Having said all this, the Court notes Lubben's supplemental/reply brief raises two entirely new legal challenges to the leases, which were not addressed in its original motion for summary judgment or Coinmach's resistance to the same. Local Rule 7.1(f) permits briefs only to assert newly decided authority or to respond to new and unanticipated arguments made in the resistance. These arguments fit in neither category. Moreover, the whole of Lubben's argument is the statement "[g]enerally courts are reluctant to enforce contracts in restraint of trade, since they are against public policy," citing to a 1941 state case out of Michigan, but making no effort to tie this leal authority to the facts of the present case. Accordingly, the Court will reference Lubben's supplemental/reply brief only to the extent it further illuminates the Court on issues addressed in Lubben's original motion or Coinmach's resistance. The Court will not, therefore, address Lubben's new claims of restraint of trade and indefinite right of first refusal.
On the other hand, Coinmach also maintains there are no genuine issues of material fact, but instead moves this Court to enforce the terms of the lease because, as it asserts, they are unambiguous and were fairly negotiated. While Coinmach is moving summary judgment in its own right, its brief is organized by its defenses to the three grounds for summary judgment raised by Lubben in its affirmative motion. Therefore, in order for Coinmach to prevail on its motion, the Court would need to find that there are no genuine issues of material fact as to any of Lubben's claims, and Lubben could not prevail as a matter of law. Given this framework, the Court will address each of Lubben's legal claims in turn, considering Coinmach's defenses in its analysis of those claims.
1. Unconscionability
The defense of unconscionability originated in equity and was later recognized as a defense in contract as well. See Casey v. Lupkes, 286 N.W.2d 204, 207 (Iowa 1979). Whether a contractual term is unconscionable is a question of law for the courts. See Iowa Code § 554.2302(1) and comment 3. In reviewing such claims, courts have repeatedly stated that "[a] bargain is [considered] unconscionable if it is such as no man in his senses and not under delusion would make on the one hand, and as no honest and fair man would accept on the other." Federal Land Bank of Omaha v. Reinhardt, 428 N.W.2d 672, 673 (Iowa App. 1988) (concurring/dissenting opinion) (citing Smith, 325 N.W.2d at 94). Yet, "[b]ecause of its equitable purpose, neither courts nor the legislature have attempted to give [unconscionability] a precise definition." Smith, 325 N.W.2d at 94. Instead, courts determining whether a contract is unconscionable examine the following factors: assent, unfair surprise, notice, disparity of bargaining power, and substantive unfairness. See Gentile v. Allied Energy Products, Inc., 479 N.W.2d 607, 609 (Iowa App. 1991) (citing C J Fertilizer v. Allied Mut. Ins. Co., 227 N.W.2d 169, 181 (Iowa 1975)); see also Brunsman v. Dekalb Swine Breeders, Inc., 138 F.3d 358, 359 (8th Cir. 1998).

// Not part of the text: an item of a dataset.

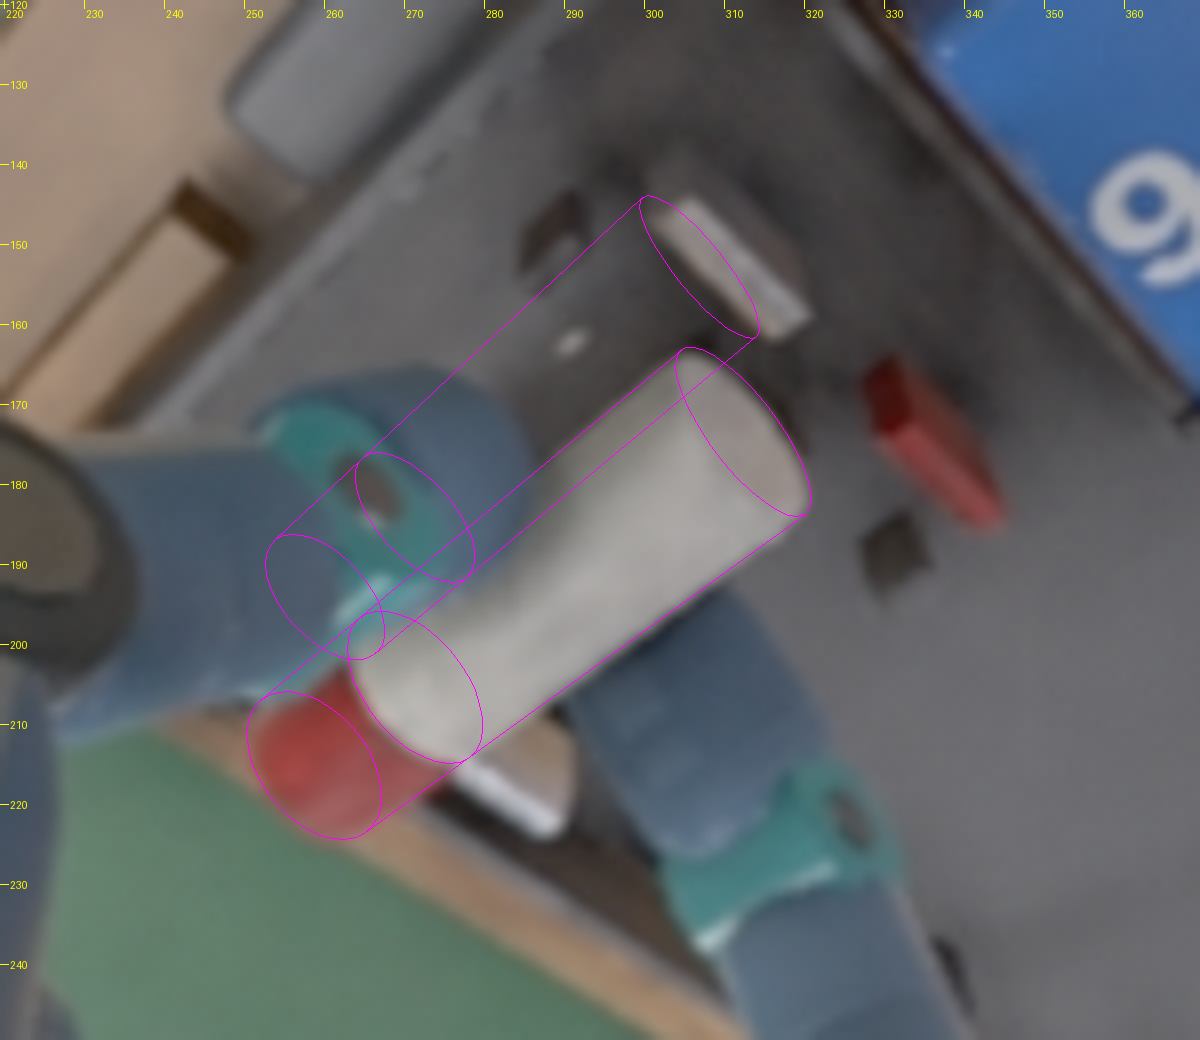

Lubben, as the party claiming invalidity of the lease, has the burden of proving that the lease is unconscionable. See Estate of Ascherl v. Ascherl, 445 N.W.2d 391, 392 (Iowa App. 1989). Other than citing what it believes to be an unconscionable, inequitable lease term, Lubben has placed no facts in the record to underpin a showing of assent, unfair surprise, notice, disparity of bargaining power, and/or substantive unfairness. On the contrary, the record, as it stands presently, reveals that Mr. Lubben and Mr. White negotiated the lease terms "at arms-length," that there was no disparity in bargaining power, that Mr. Lubben read the lease in its entirety and was neither forced nor coerced into signing it, and finally, that the contested provision in the lease was conspicuous and unambiguous. Lubben's argument for unconscionability appears simply to assert that a unilateral renewal option is unfair. "The unconscionability doctrine does not exist, however, to rescue parties from mere bad bargains." Smith, 325 N.W.2d at 94; see also Gentile, 479 N.W.2d at 609 (finding where "the parties were of equal bargaining power" and plaintiff "was not under any financial pressure" to sign contested contract and "[t]he language of the agreement was clear and easily read," contract was not unconscionable); see also Brunsman, 138 F.3d at 359 (finding where parties agreed to terms of contract, there was no disparity of bargaining power, no plausible claim of unfair surprise or lack of notice, and contract's plain language was "intelligible to a layman, and was printed in the most emphatic typeface on the front of the contract" contract not unconscionable). Because Lubben has made no showing sufficient to establish that the unilateral renewal provision of the contract was unconscionable as a matter of law, Lubben's motion for summary judgment on unconscionability grounds is denied.
2. Lack of Mutuality
Lubben's second line of attack against the lease is that it lacks mutuality and is therefore unenforceable. Again this argument is premised on the provision allowing Coinmach the unilateral right of termination at the end of the first term of the contract. A similar fact scenario was addressed by the Iowa Supreme Court in Standard Oil Co. v. Veland, 224 N.W. 467 (Iowa 1929). There the parties entered into a lease agreement for one year which contained a provision allowing only one party, the plaintiff, the right of termination at will. See id. at 468. Like here, the defendant argued such a contract lacked mutuality and was therefore unenforceable. See id. Justice Evans, writing for the court, states the following principle with regards to mutuality:
If the lack of mutuality amounts to a lack of consideration, then the contract is invalid. But mere lack of mutuality in and of itself does not render a contract invalid. If mutual promises be the mutual consideration of a contract, then each promise must be enforceable in order to render the other enforceable. Though consideration is essential to the validity of a contract, it is not essential that such consideration consist of a mutual promise. A promissory note for a consideration is valid, though no mutuality appear thereon. This is true of all unilateral contracts which are supported by a consideration.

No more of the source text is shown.